How to play Boggle word game? | Family Games

How to play Boggle word game?

 

 Rattle-rattle-rattle-rattle-Rattle-Rattle-Rattle-Rattle. CLACK! Three minutes of silence. 


 The starting sounds of a round of Boggle are burned into my brain. Sixteen letter cubes smashing around inside a plastic dome make a wonderful racket — especially when contrasted to the three minutes of fierce silence that follows, as the players furiously scribble down every word they can find in the resulting grid. 


 For those of you who have never played Boggle, or need a refresher, the game comes with 16 dice, each with a single letter (saving the word game trope Qu) on a side.

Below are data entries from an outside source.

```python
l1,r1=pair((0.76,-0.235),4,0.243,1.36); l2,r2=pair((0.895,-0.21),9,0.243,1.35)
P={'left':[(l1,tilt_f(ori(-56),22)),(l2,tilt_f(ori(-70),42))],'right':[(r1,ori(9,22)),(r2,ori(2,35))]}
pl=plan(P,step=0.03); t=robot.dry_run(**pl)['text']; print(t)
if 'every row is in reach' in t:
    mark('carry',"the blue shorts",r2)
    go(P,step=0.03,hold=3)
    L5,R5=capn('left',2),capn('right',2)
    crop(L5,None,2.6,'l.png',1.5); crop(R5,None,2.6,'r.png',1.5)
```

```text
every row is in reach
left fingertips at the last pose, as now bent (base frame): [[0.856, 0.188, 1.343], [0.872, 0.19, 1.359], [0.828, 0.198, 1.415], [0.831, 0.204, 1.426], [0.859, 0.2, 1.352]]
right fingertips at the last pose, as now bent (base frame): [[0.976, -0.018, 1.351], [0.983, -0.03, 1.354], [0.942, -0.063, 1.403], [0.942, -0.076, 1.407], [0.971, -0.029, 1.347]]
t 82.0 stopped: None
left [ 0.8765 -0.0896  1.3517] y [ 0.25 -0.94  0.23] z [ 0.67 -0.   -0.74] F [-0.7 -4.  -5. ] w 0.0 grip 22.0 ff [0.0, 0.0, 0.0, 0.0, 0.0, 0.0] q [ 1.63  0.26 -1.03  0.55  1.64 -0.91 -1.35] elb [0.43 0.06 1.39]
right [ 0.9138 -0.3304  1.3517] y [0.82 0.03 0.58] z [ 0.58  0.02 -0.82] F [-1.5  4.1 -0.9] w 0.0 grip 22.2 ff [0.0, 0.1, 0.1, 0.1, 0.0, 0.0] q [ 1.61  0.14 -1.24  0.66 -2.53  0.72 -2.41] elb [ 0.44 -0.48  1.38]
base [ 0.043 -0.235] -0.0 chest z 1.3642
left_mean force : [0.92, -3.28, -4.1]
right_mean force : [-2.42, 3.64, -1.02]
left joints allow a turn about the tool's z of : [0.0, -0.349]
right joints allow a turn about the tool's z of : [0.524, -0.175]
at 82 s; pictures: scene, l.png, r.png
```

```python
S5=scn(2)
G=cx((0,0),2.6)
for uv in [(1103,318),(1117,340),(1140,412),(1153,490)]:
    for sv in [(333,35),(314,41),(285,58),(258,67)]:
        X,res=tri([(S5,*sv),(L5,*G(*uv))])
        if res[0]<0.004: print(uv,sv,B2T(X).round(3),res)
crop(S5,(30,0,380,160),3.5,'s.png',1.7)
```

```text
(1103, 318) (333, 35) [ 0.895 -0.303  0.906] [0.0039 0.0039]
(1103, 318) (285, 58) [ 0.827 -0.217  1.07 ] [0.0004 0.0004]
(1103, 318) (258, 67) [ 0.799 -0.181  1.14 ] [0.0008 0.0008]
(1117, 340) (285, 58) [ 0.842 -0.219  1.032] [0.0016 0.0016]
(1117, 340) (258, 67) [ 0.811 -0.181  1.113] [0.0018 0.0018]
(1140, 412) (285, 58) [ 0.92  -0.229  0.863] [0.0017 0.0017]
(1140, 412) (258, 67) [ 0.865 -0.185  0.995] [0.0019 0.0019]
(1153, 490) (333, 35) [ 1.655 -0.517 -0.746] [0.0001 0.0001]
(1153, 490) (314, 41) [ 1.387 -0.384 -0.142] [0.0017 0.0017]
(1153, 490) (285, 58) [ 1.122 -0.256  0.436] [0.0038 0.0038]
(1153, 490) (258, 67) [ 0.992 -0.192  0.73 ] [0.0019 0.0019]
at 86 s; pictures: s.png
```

The cubes rest in a square tray containing 16 slots, four per row. One player places a plastic dome over the tray and shakes the cubes like crazy before placing the tray down again. Players then have exactly three minutes to write down as many words of three or more letters as they can find on the board.


 When you create words in Boggle, you can only string together adjoining let- ters. A cube can adjoin vertically, horizontally, or diagonally, but each letter must touch the one before and the one after it to count. No letter cube can be used twice in the same word either. 

 

 Once the three minutes are up, players compare words. If any two or more players wrote down the exact same word, that word is crossed out. Players get to score any word only they wrote down that round. Boggle games can end after one round, 50 points, 100 points, or at whatever threshold the players choose. 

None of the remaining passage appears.